The rules say Max Kepler had to try to avoid Juan Minaya's pitch, and Kepler's instincts, at the prospect of an 88-mile-per-hour slider darting toward his legs, dictated that he jump out of the way, too. Kepler has never been so happy about failure.
"I tried to get out of the way, but I would have regretted it if I actually did," the Twins right fielder said about getting grazed on the shin with the bases loaded, forcing in Brian Dozier with the winning run in a 5-4 walkoff — hobble off? — victory over the White Sox on Thursday. "Some guys were telling me, 'Good thing you didn't get out of the way.' They would not be happy."
Instead, everybody was happy in the Twins clubhouse, and more convinced than ever that their four-game winning streak, their seven consecutive victories in Target Field and their 20-win August are signs that this team is maturing into a team worthy of chasing not just the postseason but a championship.

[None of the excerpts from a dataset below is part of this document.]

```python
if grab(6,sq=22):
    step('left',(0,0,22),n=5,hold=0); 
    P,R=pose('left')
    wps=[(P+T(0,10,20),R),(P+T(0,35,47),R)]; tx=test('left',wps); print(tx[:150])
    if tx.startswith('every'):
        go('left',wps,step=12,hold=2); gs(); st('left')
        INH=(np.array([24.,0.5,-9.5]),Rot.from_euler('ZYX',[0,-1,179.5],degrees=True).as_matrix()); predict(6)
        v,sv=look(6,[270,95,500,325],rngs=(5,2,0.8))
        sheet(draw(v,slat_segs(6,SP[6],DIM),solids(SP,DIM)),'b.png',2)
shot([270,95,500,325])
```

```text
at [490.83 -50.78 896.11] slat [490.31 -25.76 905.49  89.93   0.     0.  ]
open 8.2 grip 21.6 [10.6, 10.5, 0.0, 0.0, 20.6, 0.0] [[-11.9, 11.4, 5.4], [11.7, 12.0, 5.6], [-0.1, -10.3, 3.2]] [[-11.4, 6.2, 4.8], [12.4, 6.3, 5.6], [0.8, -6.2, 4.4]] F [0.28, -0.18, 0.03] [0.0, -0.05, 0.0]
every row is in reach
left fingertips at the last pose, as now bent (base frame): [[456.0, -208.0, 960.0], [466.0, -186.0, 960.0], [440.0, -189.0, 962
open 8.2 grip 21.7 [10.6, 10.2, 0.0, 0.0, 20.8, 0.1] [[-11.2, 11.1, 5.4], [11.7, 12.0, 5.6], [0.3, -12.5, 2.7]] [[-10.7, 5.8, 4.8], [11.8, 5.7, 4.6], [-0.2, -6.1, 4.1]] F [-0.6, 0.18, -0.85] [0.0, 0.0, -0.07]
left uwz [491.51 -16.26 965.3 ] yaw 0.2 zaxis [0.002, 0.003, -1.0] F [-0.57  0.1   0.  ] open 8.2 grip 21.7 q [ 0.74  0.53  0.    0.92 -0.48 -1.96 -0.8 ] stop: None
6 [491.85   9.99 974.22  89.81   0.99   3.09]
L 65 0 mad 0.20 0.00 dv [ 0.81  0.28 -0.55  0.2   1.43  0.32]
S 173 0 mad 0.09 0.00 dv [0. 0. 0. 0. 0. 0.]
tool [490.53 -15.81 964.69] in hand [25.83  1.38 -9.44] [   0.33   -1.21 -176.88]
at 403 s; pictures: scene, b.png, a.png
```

"It's important to win these kind of games," said Bartolo Colon, whose experience with winning includes playoff action in seven seasons. "Young players gain confidence in these situations."
Sure looked like it Thursday, when the Twins produced three two-out runs to tie the score midway through the series finale, then barely flinched when Matt Belisle served up a low fastball in the middle of the plate that Alen Hanson launched into a leadoff home run in the ninth inning, leaving the Twins with only one inning to match it.

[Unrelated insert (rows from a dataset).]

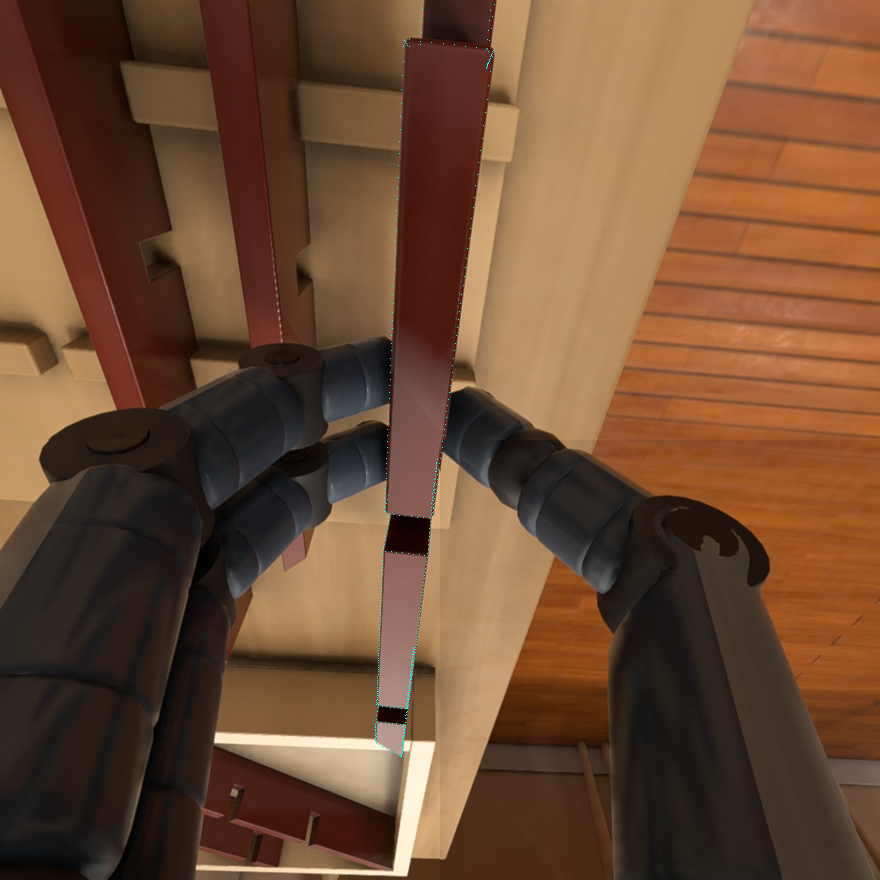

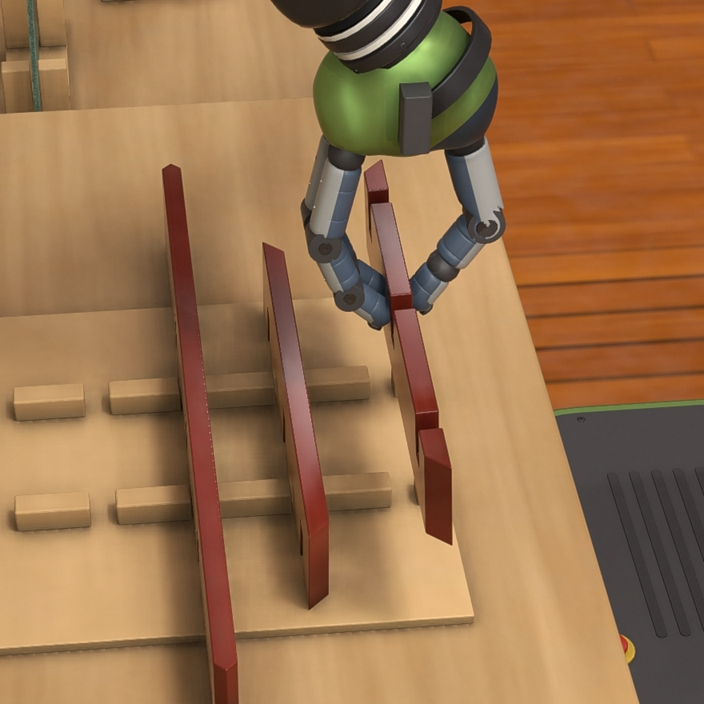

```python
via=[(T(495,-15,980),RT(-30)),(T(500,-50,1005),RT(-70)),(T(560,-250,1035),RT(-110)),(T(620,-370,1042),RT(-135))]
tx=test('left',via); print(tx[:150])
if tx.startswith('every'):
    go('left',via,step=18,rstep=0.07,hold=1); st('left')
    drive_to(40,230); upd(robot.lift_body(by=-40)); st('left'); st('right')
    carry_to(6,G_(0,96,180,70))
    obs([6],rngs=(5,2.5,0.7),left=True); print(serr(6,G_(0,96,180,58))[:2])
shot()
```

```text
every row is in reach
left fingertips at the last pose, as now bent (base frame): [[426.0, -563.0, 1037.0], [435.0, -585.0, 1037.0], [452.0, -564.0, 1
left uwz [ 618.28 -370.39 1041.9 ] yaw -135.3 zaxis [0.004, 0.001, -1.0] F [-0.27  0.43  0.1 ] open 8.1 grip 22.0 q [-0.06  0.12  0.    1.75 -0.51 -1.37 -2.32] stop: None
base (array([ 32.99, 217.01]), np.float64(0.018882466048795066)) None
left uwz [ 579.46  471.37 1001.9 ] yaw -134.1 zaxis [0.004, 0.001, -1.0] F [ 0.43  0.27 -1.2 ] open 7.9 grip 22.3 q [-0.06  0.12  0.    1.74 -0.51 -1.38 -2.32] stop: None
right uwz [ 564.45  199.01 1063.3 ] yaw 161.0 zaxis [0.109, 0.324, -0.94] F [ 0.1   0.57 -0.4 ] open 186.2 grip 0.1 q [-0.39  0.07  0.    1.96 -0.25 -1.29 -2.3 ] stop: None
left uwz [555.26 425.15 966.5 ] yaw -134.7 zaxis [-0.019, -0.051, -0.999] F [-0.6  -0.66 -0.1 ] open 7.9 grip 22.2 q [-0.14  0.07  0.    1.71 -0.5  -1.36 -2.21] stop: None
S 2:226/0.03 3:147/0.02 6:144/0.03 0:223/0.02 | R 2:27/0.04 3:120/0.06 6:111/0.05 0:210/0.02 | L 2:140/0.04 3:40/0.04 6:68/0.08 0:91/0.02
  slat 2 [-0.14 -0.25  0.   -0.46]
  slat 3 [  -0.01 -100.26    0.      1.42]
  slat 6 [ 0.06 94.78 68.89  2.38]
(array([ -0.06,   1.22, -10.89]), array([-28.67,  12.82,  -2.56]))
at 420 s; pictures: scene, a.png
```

"We were like, let's get 'em," Kepler said. "It's not nice to see when [a late-inning deficit] happens, but we've turned games around before. Just because it's the ninth doesn't make it a different approach."
The unusual victory kept the Twins within one game of the Yankees, a winner over Boston on Thursday night, for the first AL wild-card spot. It also opened up a 1½-game gap over the idle Angels, their closest pursuers. Baltimore fell 2½ games behind the Twins after Toronto ended the Orioles' seven game winning streak.